Лев замолчал. Уваров сидел, рассеянно глядя на кольцо в своей руке, потом, собравшись с мыслями, спросил:

– Он говорил, почему решил передать это кольцо мне?

– Как он выразился, ты менее всех привязан к здешним местам «багажом» из родных и близких, из наследств, титулов и обязательств перед родиной.

– Постой… Я полагал, Мишель просил меня всего лишь… всего лишь передать кольцо кому-то… капитану парохода… не знаю…

Взгляды Льва и Петра Алексеевича встретились.

– Мишель сказал, что ты можешь распорядиться кольцом, как пожелаешь, – мягко произнес Пушкин. – Оставить себе, передать капитану парохода… или же воспользоваться им. Решать только тебе.

– А ты сам? – спросил Уваров. – Если бы я сейчас отдал кольцо тебе, ты бы уехал?

– Нет, не уехал бы. Но у нас совершенно разные жизни, Петр, стоит ли их сравнивать? Подумай, чего желаешь ты сам, и прими решение – без спешки и чужих советов. Полагаю, Мишель только этого и хотел.

Затем они долго обсуждали дуэль и смерть Лермонтова; чем дальше, тем больше Петр Алексеевич укреплялся в мысли, что ссора с Мартыновым произошла не случайно – что Николай сам искал повод, чтобы вызвать Лермонтова на дуэль.

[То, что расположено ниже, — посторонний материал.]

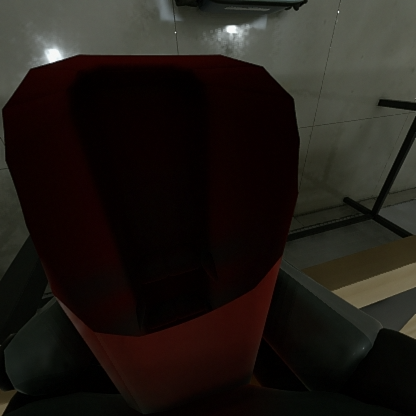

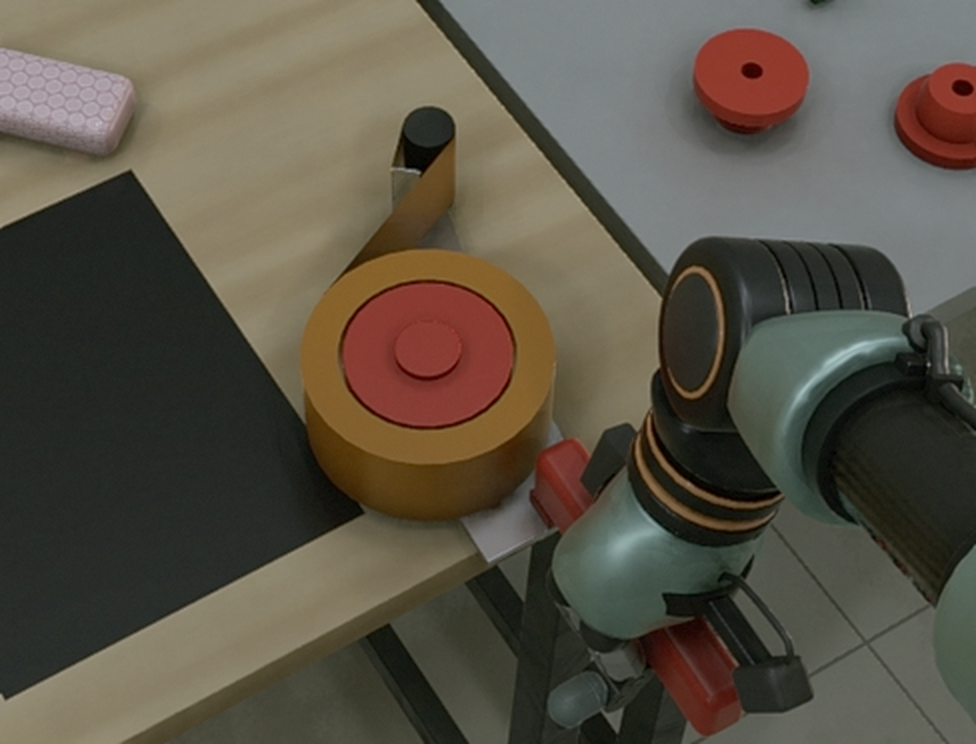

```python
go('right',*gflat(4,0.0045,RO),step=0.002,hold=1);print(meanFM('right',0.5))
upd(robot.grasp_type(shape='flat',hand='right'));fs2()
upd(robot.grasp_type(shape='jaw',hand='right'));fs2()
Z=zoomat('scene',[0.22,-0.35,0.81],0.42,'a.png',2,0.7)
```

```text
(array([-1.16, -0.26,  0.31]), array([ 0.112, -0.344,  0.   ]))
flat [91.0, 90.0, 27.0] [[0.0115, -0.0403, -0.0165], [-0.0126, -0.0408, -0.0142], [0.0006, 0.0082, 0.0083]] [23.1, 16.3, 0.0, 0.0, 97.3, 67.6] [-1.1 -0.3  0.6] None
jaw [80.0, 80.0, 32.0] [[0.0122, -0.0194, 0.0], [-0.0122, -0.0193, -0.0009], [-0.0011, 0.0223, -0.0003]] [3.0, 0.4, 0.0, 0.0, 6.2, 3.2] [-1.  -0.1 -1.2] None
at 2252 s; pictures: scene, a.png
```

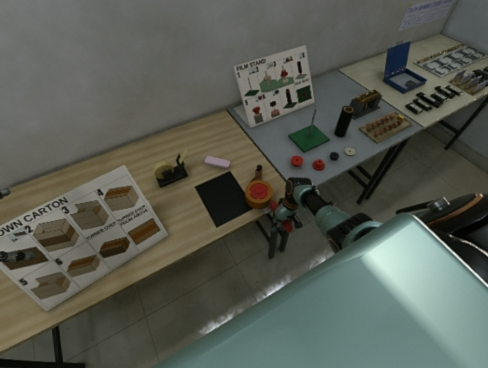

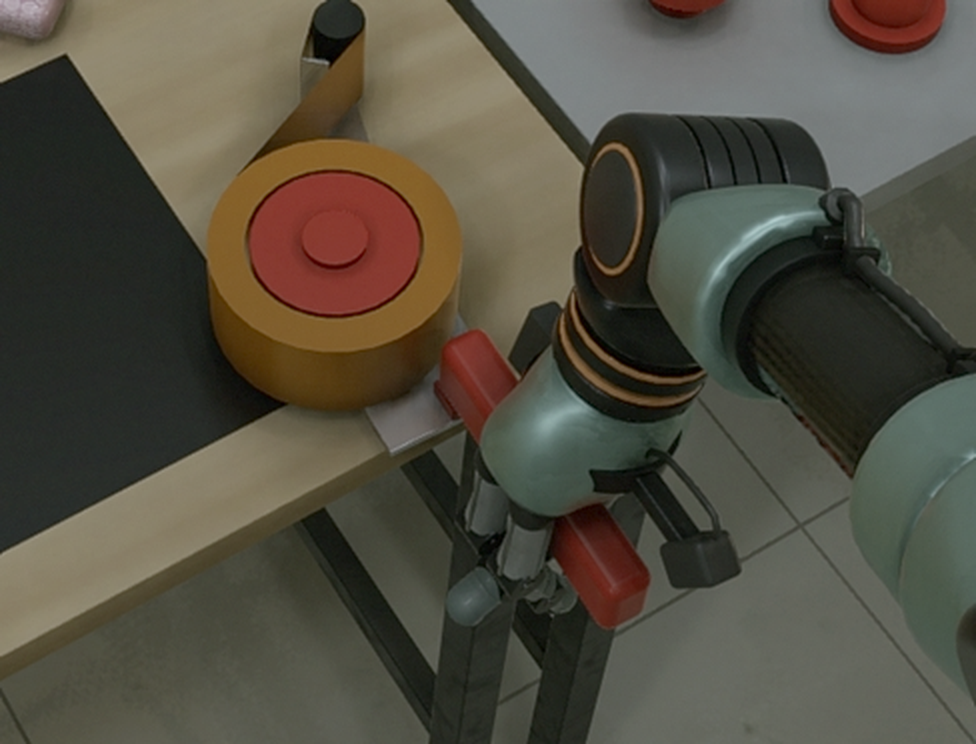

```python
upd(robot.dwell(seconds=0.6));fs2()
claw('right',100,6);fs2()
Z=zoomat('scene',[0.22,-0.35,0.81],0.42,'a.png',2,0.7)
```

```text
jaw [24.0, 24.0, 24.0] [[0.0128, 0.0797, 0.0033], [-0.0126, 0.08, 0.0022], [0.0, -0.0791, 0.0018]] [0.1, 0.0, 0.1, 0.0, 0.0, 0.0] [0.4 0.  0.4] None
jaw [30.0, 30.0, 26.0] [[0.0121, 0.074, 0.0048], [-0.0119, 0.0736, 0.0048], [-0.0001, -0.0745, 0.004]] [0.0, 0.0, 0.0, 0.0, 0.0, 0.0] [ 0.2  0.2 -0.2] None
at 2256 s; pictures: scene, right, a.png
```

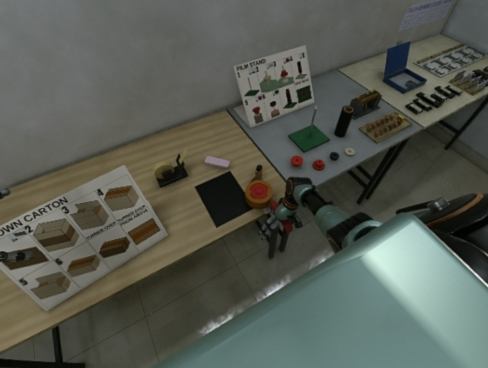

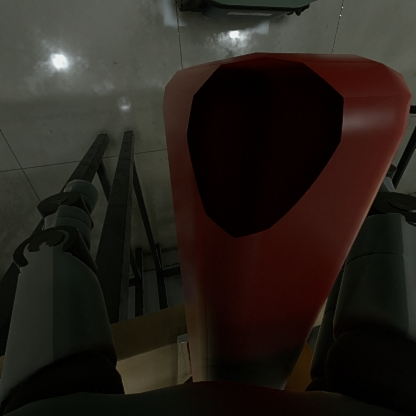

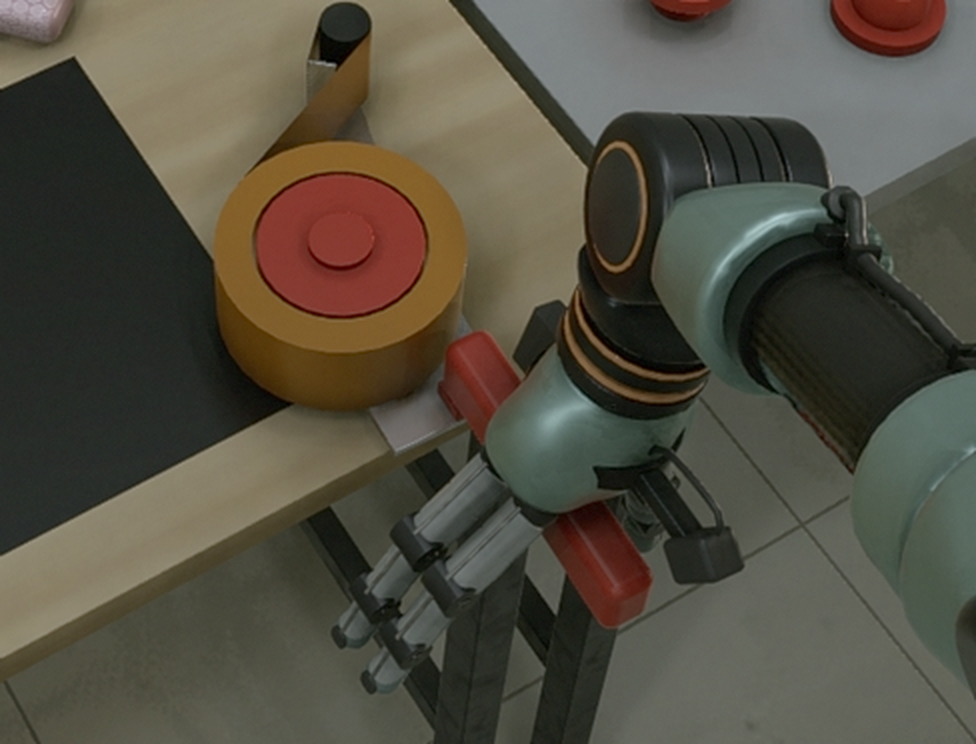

«Рисковал ли он? Пожалуй, что нет. Мишель не стрелял даже в де Баранта, Мартынова же он знал немало лет и относился к нему пусть снисходительно, но без злобы, и смерти его не желал… Вот и получается, что Мартынов ехал к горе Машук не для того, чтобы проучить шутника – а чтобы убить. Убить? За шутки? Нет, безусловно, тут было что-то еще…»

С отъездом Льва пустота все больше разъедала душу Уварова. Он не находил себе места, подолгу ворочался в кровати и не мог думать ни о чем другом, кроме смерти Лермонтова и о переданном ему кольце.

«Мне надо возвращаться в Петербург. Навестить Елизавету Алексеевну, узнать, что стало с другими участниками кружка… а дальше будет видно».

Кольцо масонов «жгло» подкладку кармана, но пока Уваров чувствовал, что не готов к этому решительному шагу. Тем более что Шотландия была мечтой Лермонтова, а не его.

«Возможно, после визита в Петербург что-то изменится», – подумал Петр Алексеевич.

Он уехал из Кисловодска через полторы недели, едва смог получить дорожные документы. Бок все еще болел, но оставаться на водах дольше было для Уварова немыслимо.

Его ждал Петербург – со смертью Лермонтова будто навсегда опустевший.